The father watched his only daughter climb out of the car and walk down the cement pathway lit by ankle high solar lamps stuck in the flowerbeds that lined it.  She walked down the path to the unfamiliar doorway that the father did his best to avoid.  Her backpack of school books and homework was slung over one shoulder and her duffle bag of her gym clothes, soccer gear, and other necessities swung from the opposite hand. 

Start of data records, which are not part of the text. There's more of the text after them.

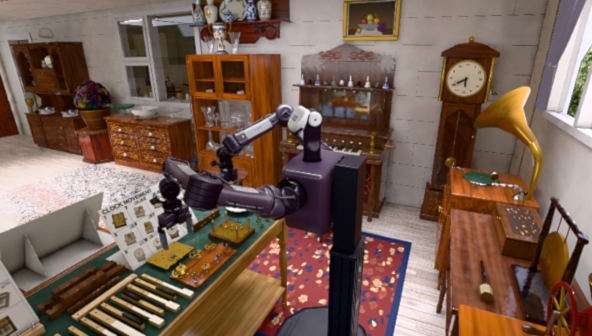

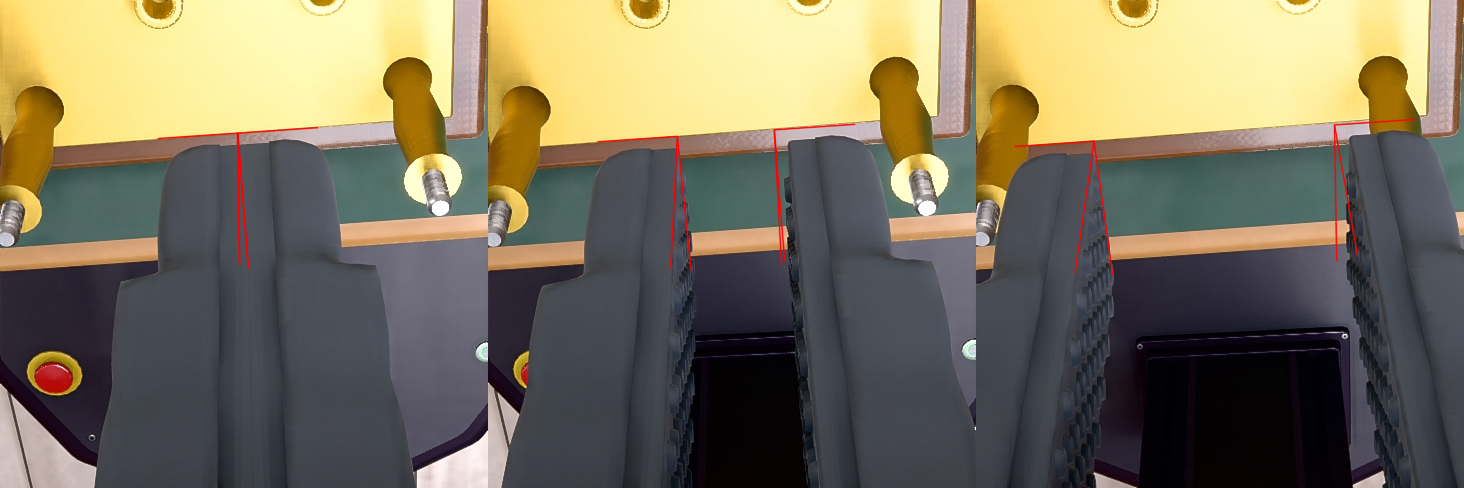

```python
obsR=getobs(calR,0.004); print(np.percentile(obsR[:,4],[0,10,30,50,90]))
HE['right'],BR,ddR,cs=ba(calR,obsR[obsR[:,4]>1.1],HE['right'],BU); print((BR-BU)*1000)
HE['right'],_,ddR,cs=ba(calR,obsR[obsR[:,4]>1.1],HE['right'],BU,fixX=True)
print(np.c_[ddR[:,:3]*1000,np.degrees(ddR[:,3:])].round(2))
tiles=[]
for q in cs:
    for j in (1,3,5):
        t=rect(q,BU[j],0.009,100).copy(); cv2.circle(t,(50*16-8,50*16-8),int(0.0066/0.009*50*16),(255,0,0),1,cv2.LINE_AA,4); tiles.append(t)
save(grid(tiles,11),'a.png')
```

She reached the bottom step of the porch and turned around to wave.  The father felt a squeezing pain and caught a breath.  He was glad he was in the car so she couldn’t see the tear that had managed out of the corner of his eye.  He waved back at her and turned the key in the ignition to drive away before the woman that was now a stranger opened the door to let her daughter in. 

Tuesday, August 10, 2010

Day 138

Many of you may know that writers are constantly doing character studies.  We are intrigued by people.  I think that is what makes us want to write.

I am constantly watching people, trying to figure them out from afar (sometimes, even from up close).  At restaurants I'm sitting in the corner booth by myself sometimes, watching people interact.  Coffee shops and bakeries are great for this.  At the mall, at the movie theaters, around the lake.  I am constantly taking small mental notes of how people interact and argue and talk and laugh and cry and smile and add it to this little repertoire of instances.

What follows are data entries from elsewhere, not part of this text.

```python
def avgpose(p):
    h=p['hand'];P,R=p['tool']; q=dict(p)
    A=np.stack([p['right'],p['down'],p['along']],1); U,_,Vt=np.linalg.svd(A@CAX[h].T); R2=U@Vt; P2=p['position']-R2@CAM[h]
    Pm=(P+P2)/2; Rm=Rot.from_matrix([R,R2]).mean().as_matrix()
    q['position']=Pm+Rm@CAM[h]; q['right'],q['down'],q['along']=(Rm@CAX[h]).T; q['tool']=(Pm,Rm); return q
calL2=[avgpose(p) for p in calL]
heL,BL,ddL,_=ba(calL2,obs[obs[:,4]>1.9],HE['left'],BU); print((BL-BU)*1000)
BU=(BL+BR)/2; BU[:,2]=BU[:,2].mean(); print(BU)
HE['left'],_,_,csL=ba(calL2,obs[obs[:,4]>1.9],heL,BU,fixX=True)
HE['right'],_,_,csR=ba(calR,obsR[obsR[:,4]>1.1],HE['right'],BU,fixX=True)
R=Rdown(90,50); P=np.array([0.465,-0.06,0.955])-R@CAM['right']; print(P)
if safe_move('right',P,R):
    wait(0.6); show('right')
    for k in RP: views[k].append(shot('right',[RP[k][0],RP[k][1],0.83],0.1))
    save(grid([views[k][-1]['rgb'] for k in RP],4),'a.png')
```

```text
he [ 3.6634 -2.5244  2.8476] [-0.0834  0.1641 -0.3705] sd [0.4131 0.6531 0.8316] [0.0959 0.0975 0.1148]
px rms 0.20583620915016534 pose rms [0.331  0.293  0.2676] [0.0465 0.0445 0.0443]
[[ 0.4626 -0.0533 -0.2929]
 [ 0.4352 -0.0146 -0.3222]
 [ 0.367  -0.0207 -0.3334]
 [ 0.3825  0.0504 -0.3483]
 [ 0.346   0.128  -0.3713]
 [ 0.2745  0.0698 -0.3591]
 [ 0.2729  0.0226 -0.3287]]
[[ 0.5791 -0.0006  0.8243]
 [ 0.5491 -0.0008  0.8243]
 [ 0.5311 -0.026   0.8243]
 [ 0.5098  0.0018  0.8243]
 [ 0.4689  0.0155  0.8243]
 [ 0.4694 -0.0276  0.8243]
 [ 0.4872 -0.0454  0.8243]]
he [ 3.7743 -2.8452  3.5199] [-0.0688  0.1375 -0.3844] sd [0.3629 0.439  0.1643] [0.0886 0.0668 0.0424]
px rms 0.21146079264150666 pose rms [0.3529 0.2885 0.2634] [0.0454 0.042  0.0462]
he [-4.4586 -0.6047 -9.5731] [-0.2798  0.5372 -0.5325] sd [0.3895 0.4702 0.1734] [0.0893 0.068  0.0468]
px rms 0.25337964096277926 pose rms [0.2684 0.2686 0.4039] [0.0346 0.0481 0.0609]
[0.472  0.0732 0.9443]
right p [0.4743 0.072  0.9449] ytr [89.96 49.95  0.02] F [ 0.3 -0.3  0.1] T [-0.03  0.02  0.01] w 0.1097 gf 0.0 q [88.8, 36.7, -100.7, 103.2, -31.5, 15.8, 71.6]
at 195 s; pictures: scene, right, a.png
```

Facebook is a horrible tool for this.  Horrible not in the sense that its not useful; horrible in the sense that its too useful.  I feel like Facebook: taking advantage of the fact that people post personal information for all to see.  I'm not "stalking" random people, mind you.  Not strangers.  Just old friends.  The type of "friends" that are really just acquaintances but you got to meet once in a lecture or you're old acquaintances from high school.  I look at their walls, their photos and try to get a sense of where they are, what they've been doing with their lives since we last talked (which often is years).

One friend in particular has intrigued me since high school.  She is the epitome of perfection for most people.  She's gorgeous, she's smart, she's super nice, (and as a result, she's super popular), she's community service oriented, she's well-dressed but not slutty, she's Christian, and she seems to have a very high future waiting for her.  I look at her pictures and not only feel jealous at her easy beauty (there are just some people who are blessed with looks) but wonder if she is as perfect as she appears.  What does she struggle with?  What does she long for?  What makes her angry?  I've never seen her lose her composure or get frustrated with someone.  She's not even stuck-up or vain like you would expect.

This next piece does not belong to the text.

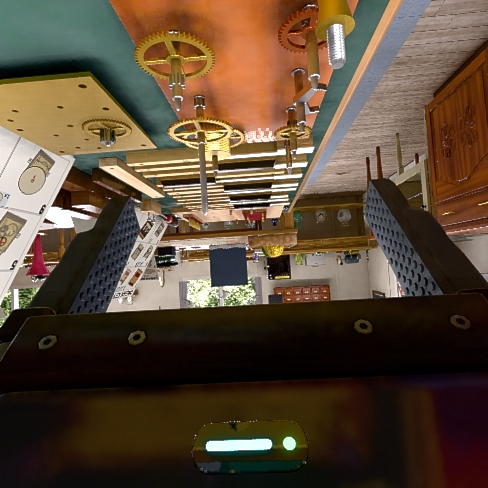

Not to mention, how in the world do you get a person like this?

There has got to be something to her, but there is no reason that I would ever have to contact her.  There is no way for me to find out.  On top of that, most of her Facebook pictures are posted by other people; she doesn't spend much time on Facebook.  I glean information from the wealth of her friends who dote on her.

She epitomizes the ideal for me, but in my mind, I'm thinking, "There has got to be something wrong with her."  But no, even the large scar on her arm she got for a horseback riding incident can't even taint her beauty.

Is this weird?  Probably.  Somewhat stalkerish, I know.  My intrigue for her befuddles me sometimes too.  I think it is just because she is a character that I don't understand.  There are so many other people that I can watch and make assumptions about that have a large possibility of being true.  But for this one female acquaintance from high school, I have little assumptions I can make on good measure.

If you ever figure someone like this person out, let me know.